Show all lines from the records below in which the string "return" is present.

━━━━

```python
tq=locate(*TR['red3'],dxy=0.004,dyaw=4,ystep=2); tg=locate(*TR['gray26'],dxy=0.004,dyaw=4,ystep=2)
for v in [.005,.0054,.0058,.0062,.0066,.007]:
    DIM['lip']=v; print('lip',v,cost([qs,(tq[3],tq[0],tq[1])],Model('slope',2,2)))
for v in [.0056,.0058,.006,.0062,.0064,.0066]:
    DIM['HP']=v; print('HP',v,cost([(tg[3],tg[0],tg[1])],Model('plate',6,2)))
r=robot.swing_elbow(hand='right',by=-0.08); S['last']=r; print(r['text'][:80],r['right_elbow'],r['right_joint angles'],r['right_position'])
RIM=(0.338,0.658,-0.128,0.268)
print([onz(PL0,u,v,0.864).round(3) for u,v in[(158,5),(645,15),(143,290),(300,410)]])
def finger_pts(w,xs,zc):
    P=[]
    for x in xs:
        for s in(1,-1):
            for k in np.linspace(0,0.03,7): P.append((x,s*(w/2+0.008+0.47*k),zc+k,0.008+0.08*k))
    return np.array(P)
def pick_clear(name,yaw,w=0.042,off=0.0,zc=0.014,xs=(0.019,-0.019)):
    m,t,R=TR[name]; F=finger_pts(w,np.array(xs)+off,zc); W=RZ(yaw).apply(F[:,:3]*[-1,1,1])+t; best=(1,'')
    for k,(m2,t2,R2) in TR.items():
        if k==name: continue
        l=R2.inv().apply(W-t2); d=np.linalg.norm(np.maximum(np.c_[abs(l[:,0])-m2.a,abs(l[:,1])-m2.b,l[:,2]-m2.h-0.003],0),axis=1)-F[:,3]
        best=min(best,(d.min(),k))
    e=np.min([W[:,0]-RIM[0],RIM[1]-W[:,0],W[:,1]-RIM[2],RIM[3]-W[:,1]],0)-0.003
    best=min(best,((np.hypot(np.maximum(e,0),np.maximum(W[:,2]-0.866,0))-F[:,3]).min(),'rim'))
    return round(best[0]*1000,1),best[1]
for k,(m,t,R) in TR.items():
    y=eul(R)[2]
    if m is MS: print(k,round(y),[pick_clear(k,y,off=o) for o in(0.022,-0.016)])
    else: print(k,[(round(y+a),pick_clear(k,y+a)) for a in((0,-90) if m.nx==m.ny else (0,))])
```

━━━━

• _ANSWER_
    return np.array(P)
    return round(best[0]*1000,1),best[1]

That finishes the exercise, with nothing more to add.